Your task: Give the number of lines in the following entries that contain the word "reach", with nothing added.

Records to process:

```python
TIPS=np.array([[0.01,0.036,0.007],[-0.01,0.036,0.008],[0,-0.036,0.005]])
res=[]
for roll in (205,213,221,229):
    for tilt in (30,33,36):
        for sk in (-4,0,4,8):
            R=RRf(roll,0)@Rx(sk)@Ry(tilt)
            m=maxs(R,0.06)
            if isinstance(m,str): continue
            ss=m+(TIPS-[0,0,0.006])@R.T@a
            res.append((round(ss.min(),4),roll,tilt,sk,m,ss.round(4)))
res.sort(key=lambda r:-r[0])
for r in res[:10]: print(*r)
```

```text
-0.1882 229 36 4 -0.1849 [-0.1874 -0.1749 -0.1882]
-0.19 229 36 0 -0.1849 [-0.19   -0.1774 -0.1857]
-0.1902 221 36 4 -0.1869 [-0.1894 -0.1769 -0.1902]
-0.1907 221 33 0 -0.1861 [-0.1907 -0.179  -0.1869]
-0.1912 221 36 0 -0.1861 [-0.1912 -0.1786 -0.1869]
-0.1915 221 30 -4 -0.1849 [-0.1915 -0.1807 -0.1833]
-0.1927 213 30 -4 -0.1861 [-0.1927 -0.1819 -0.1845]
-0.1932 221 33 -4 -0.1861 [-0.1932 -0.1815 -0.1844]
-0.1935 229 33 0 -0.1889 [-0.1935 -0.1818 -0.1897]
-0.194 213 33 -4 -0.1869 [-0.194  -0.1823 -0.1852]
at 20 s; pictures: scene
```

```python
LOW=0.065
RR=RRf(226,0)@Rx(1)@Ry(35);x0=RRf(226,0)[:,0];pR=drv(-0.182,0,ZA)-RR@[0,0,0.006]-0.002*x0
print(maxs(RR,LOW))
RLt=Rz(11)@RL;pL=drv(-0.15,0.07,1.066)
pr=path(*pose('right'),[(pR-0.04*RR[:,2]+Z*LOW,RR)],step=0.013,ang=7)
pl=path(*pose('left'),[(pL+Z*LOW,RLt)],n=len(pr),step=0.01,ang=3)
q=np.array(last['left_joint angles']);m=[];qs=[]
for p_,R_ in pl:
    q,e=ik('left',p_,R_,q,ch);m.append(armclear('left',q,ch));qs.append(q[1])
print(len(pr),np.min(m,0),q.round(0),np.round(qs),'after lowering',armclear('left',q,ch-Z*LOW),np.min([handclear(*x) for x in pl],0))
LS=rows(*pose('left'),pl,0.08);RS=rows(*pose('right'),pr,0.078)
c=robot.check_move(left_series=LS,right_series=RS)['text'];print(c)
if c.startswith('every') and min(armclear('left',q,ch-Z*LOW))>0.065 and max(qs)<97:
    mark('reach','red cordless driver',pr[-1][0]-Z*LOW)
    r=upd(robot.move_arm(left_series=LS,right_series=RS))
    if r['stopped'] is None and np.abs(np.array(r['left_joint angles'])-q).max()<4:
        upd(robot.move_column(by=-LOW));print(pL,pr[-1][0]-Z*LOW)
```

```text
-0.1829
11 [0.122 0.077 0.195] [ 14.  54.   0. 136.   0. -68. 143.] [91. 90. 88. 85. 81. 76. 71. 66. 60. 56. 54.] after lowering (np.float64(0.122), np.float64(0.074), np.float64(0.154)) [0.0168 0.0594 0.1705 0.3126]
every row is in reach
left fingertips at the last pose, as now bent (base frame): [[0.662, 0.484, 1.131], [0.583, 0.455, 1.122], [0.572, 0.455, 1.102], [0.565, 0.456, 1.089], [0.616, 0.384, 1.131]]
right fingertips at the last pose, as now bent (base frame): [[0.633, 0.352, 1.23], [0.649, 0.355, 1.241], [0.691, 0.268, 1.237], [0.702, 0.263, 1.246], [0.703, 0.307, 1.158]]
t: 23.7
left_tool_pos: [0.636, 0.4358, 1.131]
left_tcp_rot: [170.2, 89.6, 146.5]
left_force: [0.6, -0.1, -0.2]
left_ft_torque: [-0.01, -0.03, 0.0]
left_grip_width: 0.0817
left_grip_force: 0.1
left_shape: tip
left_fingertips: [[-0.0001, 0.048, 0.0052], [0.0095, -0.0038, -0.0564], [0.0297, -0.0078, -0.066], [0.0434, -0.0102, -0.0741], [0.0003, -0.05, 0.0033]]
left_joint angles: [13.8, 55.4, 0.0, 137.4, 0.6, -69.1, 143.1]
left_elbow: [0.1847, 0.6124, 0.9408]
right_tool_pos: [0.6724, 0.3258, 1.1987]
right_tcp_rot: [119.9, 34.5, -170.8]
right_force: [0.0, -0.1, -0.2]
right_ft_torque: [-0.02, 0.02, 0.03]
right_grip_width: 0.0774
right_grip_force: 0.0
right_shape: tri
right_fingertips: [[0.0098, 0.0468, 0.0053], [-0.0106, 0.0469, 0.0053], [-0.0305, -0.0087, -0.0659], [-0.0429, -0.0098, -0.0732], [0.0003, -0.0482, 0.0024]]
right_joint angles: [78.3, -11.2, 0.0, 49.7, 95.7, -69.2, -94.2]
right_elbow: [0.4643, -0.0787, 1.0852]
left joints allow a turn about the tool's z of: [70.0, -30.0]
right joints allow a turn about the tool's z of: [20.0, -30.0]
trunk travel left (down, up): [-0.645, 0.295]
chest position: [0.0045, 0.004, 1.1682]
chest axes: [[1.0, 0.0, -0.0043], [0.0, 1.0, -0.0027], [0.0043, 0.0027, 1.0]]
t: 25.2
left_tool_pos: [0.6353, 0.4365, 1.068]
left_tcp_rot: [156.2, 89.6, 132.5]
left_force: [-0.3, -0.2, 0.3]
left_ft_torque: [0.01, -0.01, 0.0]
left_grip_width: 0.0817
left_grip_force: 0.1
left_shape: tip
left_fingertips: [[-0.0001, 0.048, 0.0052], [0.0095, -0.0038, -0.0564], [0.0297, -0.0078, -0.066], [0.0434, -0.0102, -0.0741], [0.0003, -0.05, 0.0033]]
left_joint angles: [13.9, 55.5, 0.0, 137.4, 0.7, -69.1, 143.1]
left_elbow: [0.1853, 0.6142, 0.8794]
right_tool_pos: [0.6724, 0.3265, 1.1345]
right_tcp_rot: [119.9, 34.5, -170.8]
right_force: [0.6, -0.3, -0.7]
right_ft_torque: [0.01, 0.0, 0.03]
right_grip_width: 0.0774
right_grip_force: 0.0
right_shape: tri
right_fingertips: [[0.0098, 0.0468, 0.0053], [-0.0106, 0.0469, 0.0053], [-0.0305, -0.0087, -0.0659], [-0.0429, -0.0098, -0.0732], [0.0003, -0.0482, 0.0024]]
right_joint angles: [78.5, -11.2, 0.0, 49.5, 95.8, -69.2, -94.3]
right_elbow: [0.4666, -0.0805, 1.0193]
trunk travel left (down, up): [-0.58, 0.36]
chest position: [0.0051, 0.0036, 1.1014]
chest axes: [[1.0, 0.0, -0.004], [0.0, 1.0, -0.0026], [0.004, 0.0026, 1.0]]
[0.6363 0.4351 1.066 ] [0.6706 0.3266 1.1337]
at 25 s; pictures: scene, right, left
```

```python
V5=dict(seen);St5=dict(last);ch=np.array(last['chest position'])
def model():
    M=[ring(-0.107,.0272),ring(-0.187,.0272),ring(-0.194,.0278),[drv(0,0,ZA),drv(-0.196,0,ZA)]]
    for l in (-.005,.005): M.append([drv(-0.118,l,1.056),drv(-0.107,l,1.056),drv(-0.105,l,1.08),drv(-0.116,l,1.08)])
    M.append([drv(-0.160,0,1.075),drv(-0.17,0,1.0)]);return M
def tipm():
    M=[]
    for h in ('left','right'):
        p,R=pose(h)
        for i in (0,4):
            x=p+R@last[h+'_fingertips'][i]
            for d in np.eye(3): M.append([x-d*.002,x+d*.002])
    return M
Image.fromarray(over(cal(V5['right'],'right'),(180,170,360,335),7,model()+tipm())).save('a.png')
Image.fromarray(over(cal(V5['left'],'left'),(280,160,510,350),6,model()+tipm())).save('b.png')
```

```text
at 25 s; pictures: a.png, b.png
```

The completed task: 2